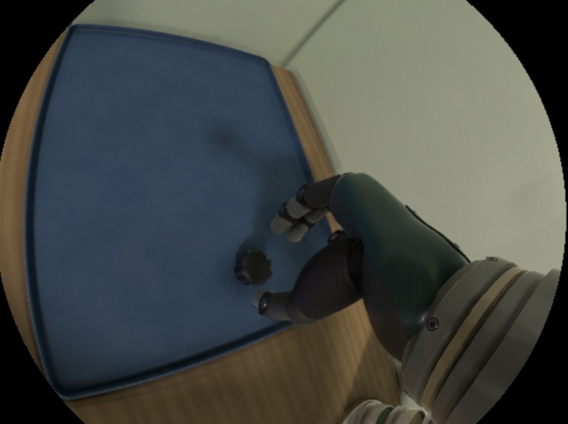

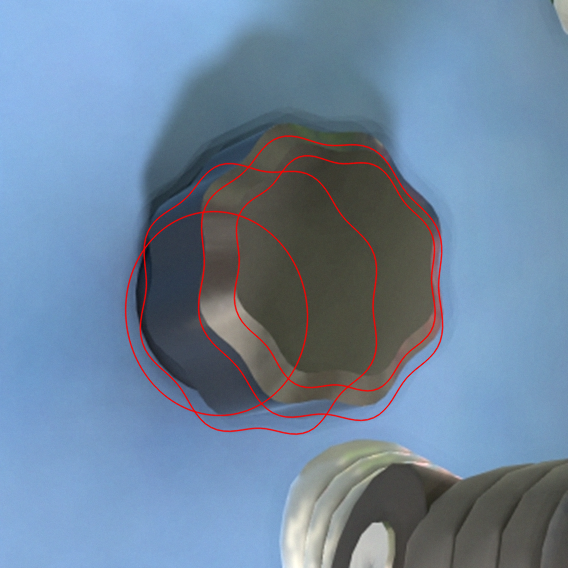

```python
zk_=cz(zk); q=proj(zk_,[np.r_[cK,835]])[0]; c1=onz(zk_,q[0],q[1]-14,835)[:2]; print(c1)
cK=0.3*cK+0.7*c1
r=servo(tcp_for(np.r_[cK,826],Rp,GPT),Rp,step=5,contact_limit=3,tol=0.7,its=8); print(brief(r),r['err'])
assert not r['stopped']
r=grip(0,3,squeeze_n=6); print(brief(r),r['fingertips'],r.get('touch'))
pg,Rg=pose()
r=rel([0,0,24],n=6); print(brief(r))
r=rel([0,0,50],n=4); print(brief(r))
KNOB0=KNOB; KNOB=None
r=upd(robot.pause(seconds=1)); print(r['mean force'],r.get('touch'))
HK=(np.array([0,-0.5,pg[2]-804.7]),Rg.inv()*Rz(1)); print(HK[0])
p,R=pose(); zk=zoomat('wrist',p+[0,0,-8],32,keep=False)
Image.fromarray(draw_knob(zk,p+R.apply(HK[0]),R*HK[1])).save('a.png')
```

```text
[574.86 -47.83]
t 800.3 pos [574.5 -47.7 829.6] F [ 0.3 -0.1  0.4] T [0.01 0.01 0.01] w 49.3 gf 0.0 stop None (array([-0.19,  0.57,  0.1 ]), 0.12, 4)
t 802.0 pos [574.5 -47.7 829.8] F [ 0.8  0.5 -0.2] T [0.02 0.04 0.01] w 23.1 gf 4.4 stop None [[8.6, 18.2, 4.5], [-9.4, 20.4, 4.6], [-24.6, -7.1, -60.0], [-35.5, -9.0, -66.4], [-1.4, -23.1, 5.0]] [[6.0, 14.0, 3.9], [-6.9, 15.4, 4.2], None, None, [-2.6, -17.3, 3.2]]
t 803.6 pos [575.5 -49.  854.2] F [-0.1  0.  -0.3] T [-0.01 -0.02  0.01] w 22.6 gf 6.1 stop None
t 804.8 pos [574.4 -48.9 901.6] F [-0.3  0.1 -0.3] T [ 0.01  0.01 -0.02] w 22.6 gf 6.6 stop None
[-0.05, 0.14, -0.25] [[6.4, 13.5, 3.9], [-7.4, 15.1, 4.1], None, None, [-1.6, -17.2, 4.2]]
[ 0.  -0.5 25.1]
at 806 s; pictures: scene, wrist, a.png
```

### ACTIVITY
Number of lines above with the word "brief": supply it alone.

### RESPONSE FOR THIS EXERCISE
4